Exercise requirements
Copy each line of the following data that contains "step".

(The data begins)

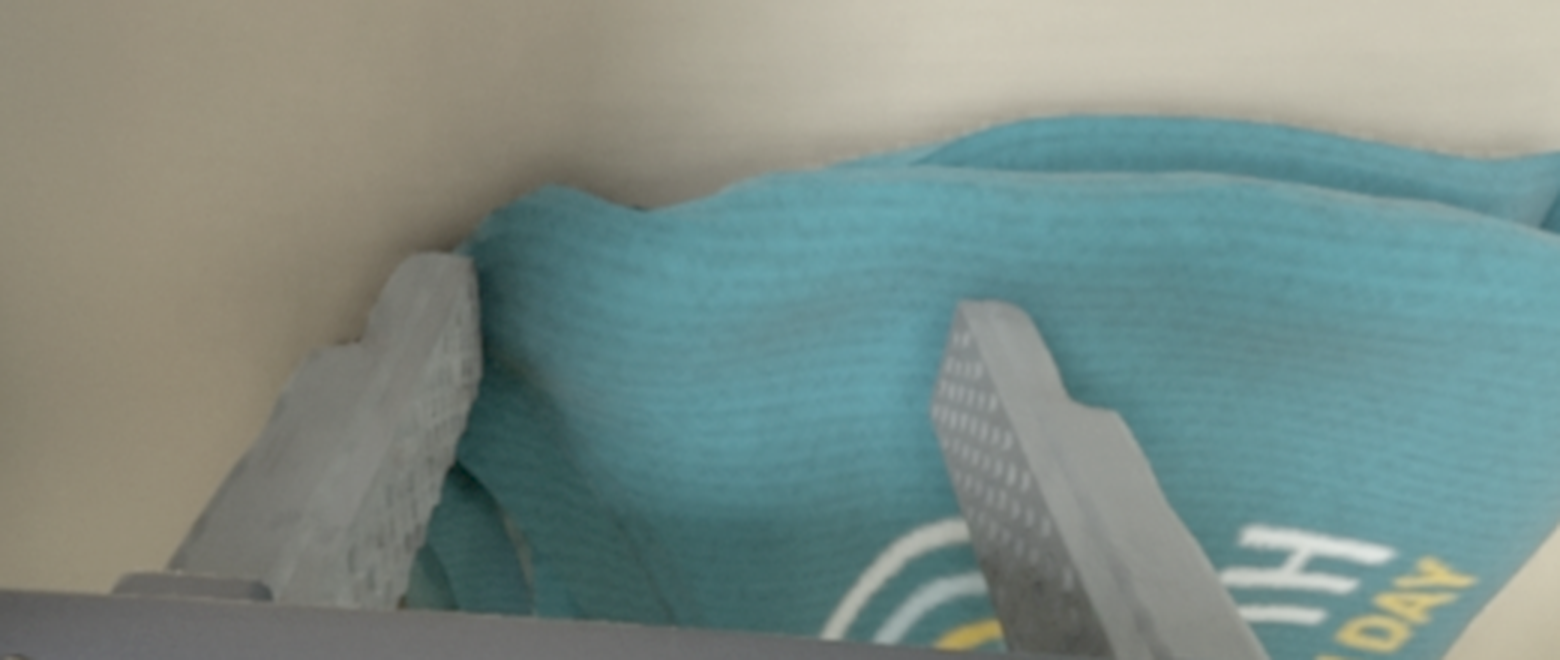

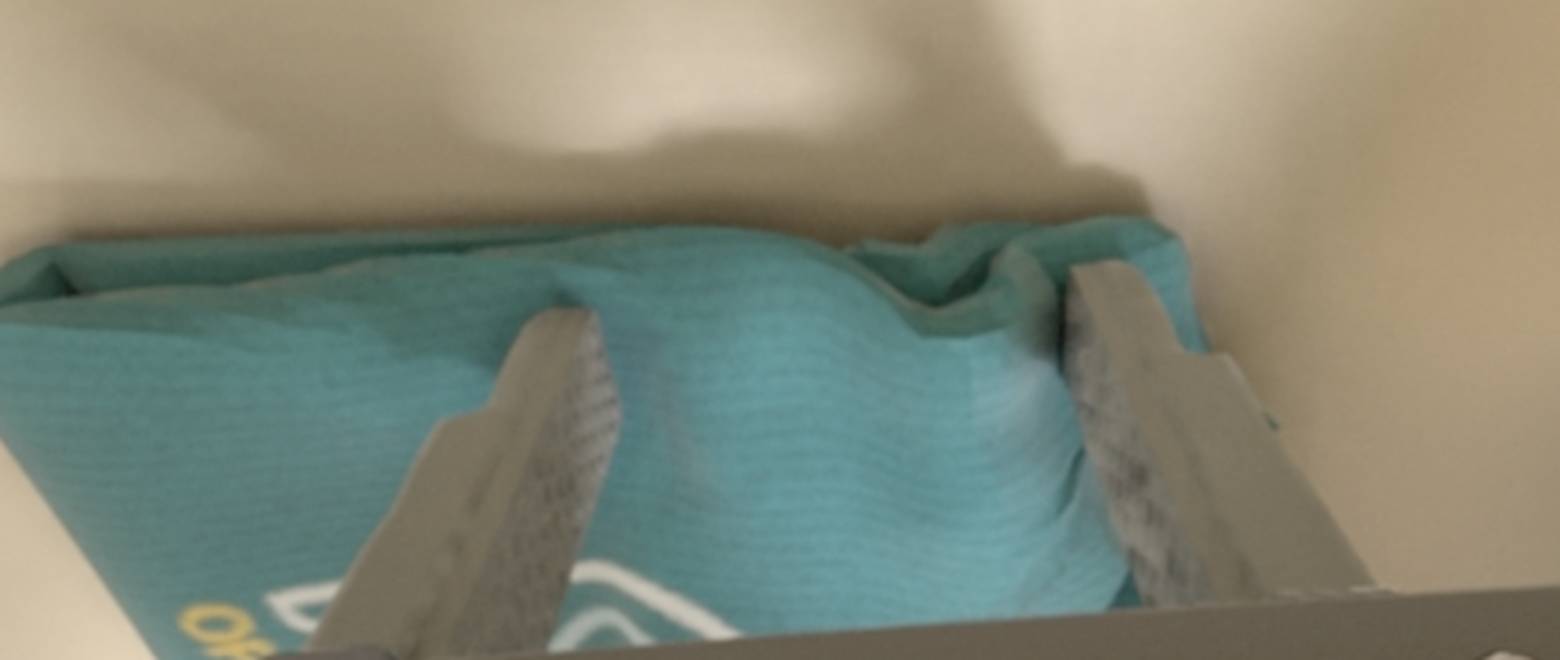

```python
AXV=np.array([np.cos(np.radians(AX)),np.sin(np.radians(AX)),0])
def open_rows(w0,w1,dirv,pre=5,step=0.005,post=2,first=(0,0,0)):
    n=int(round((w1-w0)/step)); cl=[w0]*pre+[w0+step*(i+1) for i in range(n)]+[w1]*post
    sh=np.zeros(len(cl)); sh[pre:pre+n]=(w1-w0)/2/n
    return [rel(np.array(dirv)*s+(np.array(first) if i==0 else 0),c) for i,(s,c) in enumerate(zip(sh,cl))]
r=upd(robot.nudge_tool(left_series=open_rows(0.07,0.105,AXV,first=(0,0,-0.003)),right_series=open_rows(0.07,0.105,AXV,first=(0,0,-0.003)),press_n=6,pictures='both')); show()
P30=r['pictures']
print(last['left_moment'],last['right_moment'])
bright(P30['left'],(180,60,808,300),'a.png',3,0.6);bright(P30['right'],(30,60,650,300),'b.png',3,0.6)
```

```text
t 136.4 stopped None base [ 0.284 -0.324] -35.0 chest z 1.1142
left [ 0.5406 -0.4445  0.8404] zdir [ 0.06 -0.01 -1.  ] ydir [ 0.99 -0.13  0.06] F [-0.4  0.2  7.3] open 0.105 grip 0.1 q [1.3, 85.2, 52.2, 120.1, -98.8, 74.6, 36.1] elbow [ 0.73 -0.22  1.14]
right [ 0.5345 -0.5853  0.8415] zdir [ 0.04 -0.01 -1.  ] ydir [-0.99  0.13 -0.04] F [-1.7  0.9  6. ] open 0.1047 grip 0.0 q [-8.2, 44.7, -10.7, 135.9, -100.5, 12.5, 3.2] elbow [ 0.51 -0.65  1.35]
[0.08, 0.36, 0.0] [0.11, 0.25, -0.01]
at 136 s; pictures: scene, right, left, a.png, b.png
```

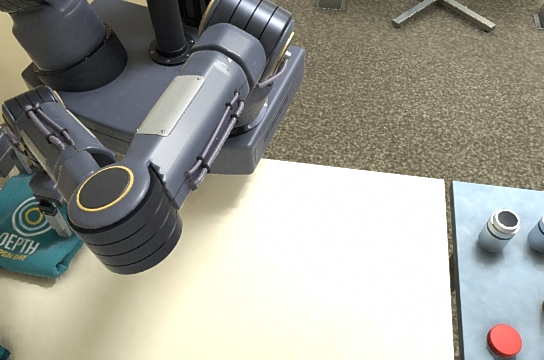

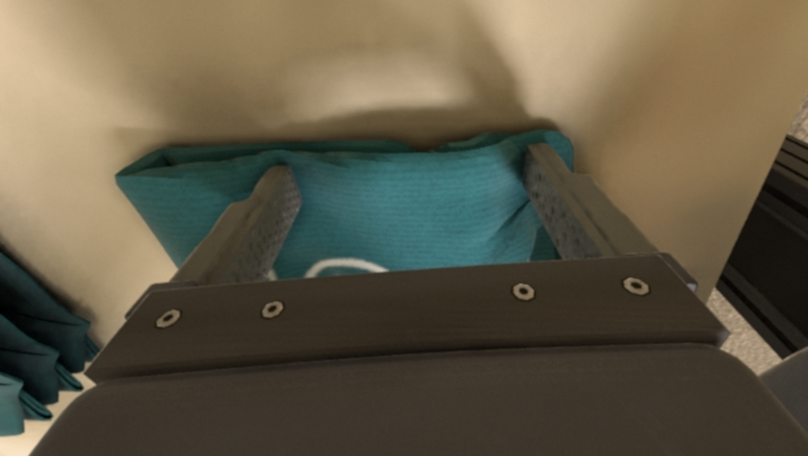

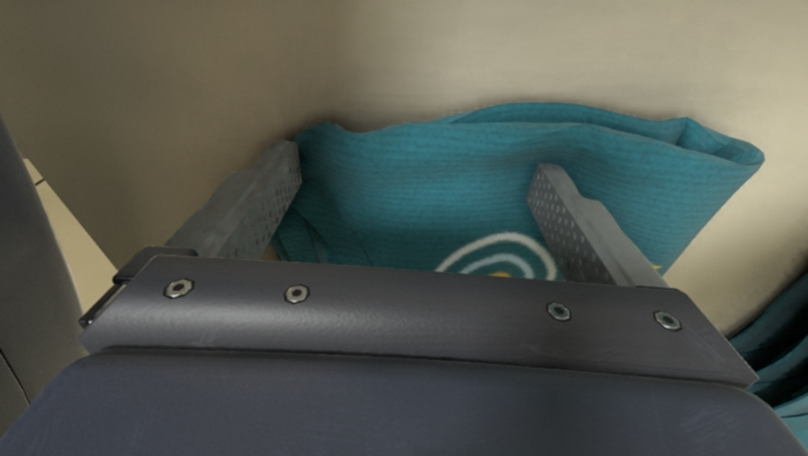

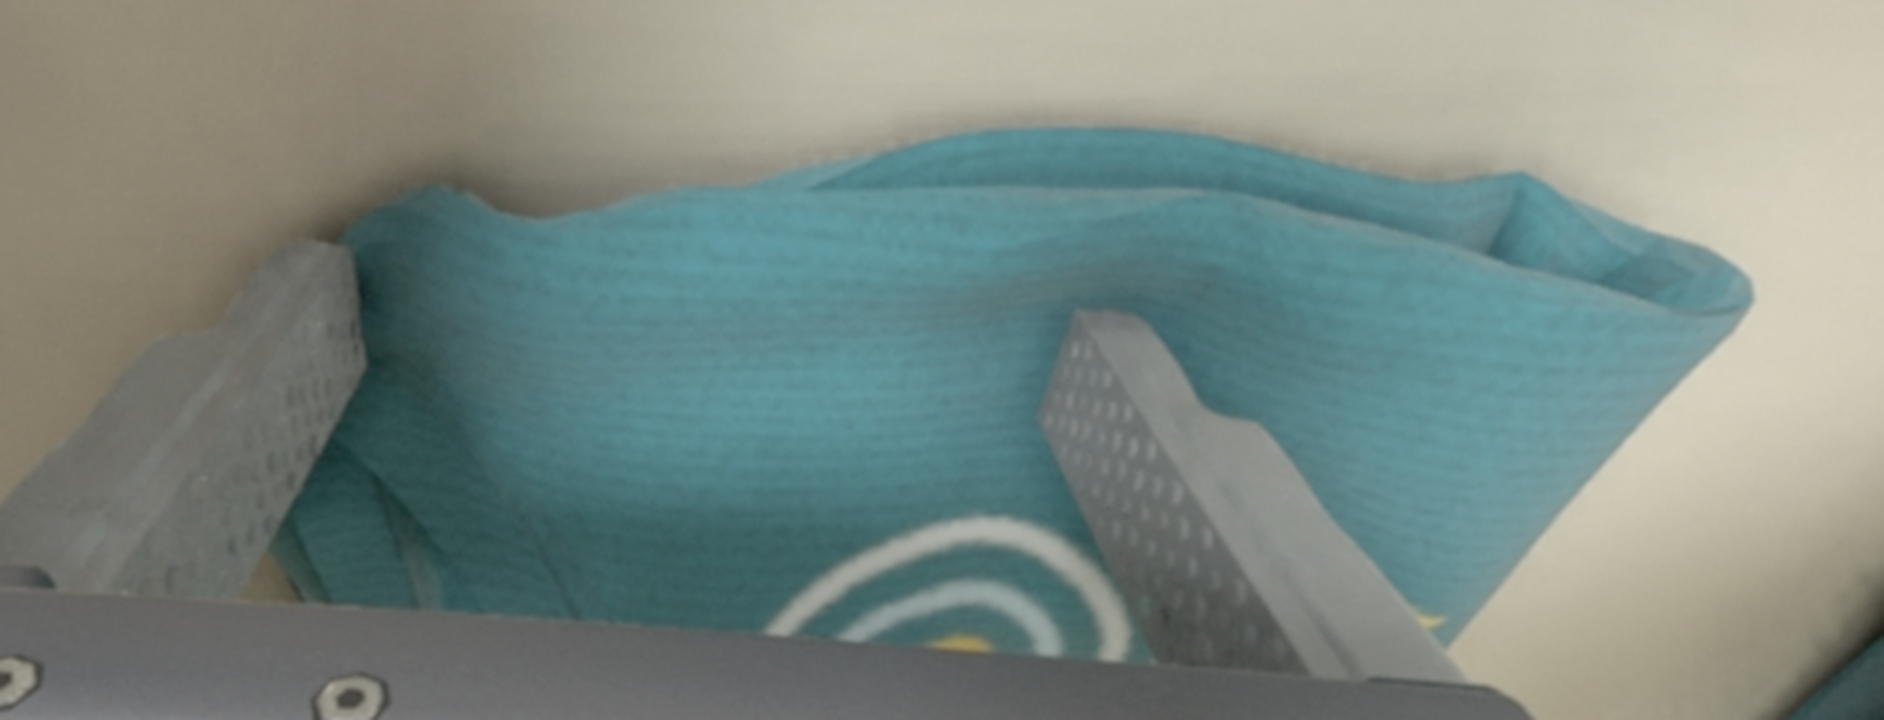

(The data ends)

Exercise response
def open_rows(w0,w1,dirv,pre=5,step=0.005,post=2,first=(0,0,0)):
    n=int(round((w1-w0)/step)); cl=[w0]*pre+[w0+step*(i+1) for i in range(n)]+[w1]*post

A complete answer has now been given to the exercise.